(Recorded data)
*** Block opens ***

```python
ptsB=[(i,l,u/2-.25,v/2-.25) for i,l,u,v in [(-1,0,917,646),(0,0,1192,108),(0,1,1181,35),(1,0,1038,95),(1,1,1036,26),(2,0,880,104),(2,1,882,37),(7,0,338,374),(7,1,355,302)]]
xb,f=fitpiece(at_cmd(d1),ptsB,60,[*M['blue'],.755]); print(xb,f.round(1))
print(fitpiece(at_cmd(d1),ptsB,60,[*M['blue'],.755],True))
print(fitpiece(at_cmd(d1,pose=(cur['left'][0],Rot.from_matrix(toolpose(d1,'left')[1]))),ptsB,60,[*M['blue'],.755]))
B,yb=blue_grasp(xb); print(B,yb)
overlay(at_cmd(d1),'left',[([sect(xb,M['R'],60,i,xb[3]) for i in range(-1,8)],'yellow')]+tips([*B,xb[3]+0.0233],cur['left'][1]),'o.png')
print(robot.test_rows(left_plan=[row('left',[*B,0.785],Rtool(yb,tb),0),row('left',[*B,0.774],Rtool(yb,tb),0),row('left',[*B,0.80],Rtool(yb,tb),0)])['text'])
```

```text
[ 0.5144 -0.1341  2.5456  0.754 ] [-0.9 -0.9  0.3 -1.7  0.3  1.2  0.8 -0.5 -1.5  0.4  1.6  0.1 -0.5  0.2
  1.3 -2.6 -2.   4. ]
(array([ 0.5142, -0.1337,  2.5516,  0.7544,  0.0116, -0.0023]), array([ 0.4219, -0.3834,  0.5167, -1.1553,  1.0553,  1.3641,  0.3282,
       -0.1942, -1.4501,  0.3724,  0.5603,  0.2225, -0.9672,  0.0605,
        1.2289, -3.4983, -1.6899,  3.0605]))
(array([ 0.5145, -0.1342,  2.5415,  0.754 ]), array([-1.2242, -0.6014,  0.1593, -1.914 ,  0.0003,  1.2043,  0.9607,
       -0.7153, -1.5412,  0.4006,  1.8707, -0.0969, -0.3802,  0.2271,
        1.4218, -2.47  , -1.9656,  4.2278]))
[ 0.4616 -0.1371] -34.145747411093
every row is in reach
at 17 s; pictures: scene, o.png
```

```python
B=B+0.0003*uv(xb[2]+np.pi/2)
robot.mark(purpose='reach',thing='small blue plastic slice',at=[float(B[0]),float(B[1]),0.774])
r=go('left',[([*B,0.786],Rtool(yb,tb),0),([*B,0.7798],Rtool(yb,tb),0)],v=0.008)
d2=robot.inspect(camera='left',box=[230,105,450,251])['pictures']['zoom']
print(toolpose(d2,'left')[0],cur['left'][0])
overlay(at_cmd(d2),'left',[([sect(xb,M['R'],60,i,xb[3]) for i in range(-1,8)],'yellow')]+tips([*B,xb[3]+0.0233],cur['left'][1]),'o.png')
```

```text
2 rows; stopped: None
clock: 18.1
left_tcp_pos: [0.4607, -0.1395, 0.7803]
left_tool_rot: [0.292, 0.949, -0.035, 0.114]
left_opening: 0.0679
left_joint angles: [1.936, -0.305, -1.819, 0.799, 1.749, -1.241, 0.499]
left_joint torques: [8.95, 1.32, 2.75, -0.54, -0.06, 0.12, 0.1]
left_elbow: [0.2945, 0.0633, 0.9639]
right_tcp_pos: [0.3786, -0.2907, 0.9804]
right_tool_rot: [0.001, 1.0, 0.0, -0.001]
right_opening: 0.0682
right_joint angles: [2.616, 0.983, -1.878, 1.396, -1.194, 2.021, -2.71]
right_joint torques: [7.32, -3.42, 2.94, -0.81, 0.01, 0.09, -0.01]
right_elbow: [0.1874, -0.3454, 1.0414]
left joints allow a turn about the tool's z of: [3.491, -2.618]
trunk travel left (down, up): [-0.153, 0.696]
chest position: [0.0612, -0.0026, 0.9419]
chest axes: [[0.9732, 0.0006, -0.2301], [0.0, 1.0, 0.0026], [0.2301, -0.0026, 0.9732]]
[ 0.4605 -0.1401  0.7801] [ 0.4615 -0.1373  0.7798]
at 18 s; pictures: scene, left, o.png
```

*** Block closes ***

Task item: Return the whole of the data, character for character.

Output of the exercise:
```python
ptsB=[(i,l,u/2-.25,v/2-.25) for i,l,u,v in [(-1,0,917,646),(0,0,1192,108),(0,1,1181,35),(1,0,1038,95),(1,1,1036,26),(2,0,880,104),(2,1,882,37),(7,0,338,374),(7,1,355,302)]]
xb,f=fitpiece(at_cmd(d1),ptsB,60,[*M['blue'],.755]); print(xb,f.round(1))
print(fitpiece(at_cmd(d1),ptsB,60,[*M['blue'],.755],True))
print(fitpiece(at_cmd(d1,pose=(cur['left'][0],Rot.from_matrix(toolpose(d1,'left')[1]))),ptsB,60,[*M['blue'],.755]))
B,yb=blue_grasp(xb); print(B,yb)
overlay(at_cmd(d1),'left',[([sect(xb,M['R'],60,i,xb[3]) for i in range(-1,8)],'yellow')]+tips([*B,xb[3]+0.0233],cur['left'][1]),'o.png')
print(robot.test_rows(left_plan=[row('left',[*B,0.785],Rtool(yb,tb),0),row('left',[*B,0.774],Rtool(yb,tb),0),row('left',[*B,0.80],Rtool(yb,tb),0)])['text'])
```

```text
[ 0.5144 -0.1341  2.5456  0.754 ] [-0.9 -0.9  0.3 -1.7  0.3  1.2  0.8 -0.5 -1.5  0.4  1.6  0.1 -0.5  0.2
  1.3 -2.6 -2.   4. ]
(array([ 0.5142, -0.1337,  2.5516,  0.7544,  0.0116, -0.0023]), array([ 0.4219, -0.3834,  0.5167, -1.1553,  1.0553,  1.3641,  0.3282,
       -0.1942, -1.4501,  0.3724,  0.5603,  0.2225, -0.9672,  0.0605,
        1.2289, -3.4983, -1.6899,  3.0605]))
(array([ 0.5145, -0.1342,  2.5415,  0.754 ]), array([-1.2242, -0.6014,  0.1593, -1.914 ,  0.0003,  1.2043,  0.9607,
       -0.7153, -1.5412,  0.4006,  1.8707, -0.0969, -0.3802,  0.2271,
        1.4218, -2.47  , -1.9656,  4.2278]))
[ 0.4616 -0.1371] -34.145747411093
every row is in reach
at 17 s; pictures: scene, o.png
```

```python
B=B+0.0003*uv(xb[2]+np.pi/2)
robot.mark(purpose='reach',thing='small blue plastic slice',at=[float(B[0]),float(B[1]),0.774])
r=go('left',[([*B,0.786],Rtool(yb,tb),0),([*B,0.7798],Rtool(yb,tb),0)],v=0.008)
d2=robot.inspect(camera='left',box=[230,105,450,251])['pictures']['zoom']
print(toolpose(d2,'left')[0],cur['left'][0])
overlay(at_cmd(d2),'left',[([sect(xb,M['R'],60,i,xb[3]) for i in range(-1,8)],'yellow')]+tips([*B,xb[3]+0.0233],cur['left'][1]),'o.png')
```

```text
2 rows; stopped: None
clock: 18.1
left_tcp_pos: [0.4607, -0.1395, 0.7803]
left_tool_rot: [0.292, 0.949, -0.035, 0.114]
left_opening: 0.0679
left_joint angles: [1.936, -0.305, -1.819, 0.799, 1.749, -1.241, 0.499]
left_joint torques: [8.95, 1.32, 2.75, -0.54, -0.06, 0.12, 0.1]
left_elbow: [0.2945, 0.0633, 0.9639]
right_tcp_pos: [0.3786, -0.2907, 0.9804]
right_tool_rot: [0.001, 1.0, 0.0, -0.001]
right_opening: 0.0682
right_joint angles: [2.616, 0.983, -1.878, 1.396, -1.194, 2.021, -2.71]
right_joint torques: [7.32, -3.42, 2.94, -0.81, 0.01, 0.09, -0.01]
right_elbow: [0.1874, -0.3454, 1.0414]
left joints allow a turn about the tool's z of: [3.491, -2.618]
trunk travel left (down, up): [-0.153, 0.696]
chest position: [0.0612, -0.0026, 0.9419]
chest axes: [[0.9732, 0.0006, -0.2301], [0.0, 1.0, 0.0026], [0.2301, -0.0026, 0.9732]]
[ 0.4605 -0.1401  0.7801] [ 0.4615 -0.1373  0.7798]
at 18 s; pictures: scene, left, o.png
```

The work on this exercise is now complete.